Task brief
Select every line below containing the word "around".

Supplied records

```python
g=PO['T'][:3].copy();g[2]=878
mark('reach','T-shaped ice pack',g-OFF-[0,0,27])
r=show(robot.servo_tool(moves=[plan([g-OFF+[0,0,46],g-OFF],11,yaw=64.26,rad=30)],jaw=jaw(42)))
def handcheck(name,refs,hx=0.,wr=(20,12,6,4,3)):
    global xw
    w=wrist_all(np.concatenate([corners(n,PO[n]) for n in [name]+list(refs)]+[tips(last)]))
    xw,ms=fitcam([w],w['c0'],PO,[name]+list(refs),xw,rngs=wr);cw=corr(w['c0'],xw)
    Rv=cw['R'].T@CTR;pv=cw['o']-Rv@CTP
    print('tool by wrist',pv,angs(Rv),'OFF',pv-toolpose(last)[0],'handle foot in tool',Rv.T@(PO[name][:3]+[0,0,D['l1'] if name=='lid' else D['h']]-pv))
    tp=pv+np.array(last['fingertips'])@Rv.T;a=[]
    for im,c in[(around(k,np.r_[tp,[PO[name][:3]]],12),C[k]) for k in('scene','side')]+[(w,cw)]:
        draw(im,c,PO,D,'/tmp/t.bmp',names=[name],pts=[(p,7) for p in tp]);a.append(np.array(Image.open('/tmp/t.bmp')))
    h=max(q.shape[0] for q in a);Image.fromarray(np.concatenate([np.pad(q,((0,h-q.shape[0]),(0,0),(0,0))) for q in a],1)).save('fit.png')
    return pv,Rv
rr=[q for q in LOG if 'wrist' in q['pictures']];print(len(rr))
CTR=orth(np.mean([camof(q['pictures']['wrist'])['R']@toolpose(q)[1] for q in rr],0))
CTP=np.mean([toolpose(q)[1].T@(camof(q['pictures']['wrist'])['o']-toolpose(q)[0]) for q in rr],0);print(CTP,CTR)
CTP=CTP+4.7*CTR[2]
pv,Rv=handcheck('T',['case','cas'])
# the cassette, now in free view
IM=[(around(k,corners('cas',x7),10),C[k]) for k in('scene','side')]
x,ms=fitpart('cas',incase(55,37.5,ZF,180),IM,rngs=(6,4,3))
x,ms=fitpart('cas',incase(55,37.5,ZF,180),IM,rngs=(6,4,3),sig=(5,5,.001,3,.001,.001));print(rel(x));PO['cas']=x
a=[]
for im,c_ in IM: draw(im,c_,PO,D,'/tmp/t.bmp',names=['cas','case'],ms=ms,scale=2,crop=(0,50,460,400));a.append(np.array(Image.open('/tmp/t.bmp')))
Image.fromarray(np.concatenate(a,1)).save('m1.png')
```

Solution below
    for im,c in[(around(k,np.r_[tp,[PO[name][:3]]],12),C[k]) for k in('scene','side')]+[(w,cw)]:
IM=[(around(k,corners('cas',x7),10),C[k]) for k in('scene','side')]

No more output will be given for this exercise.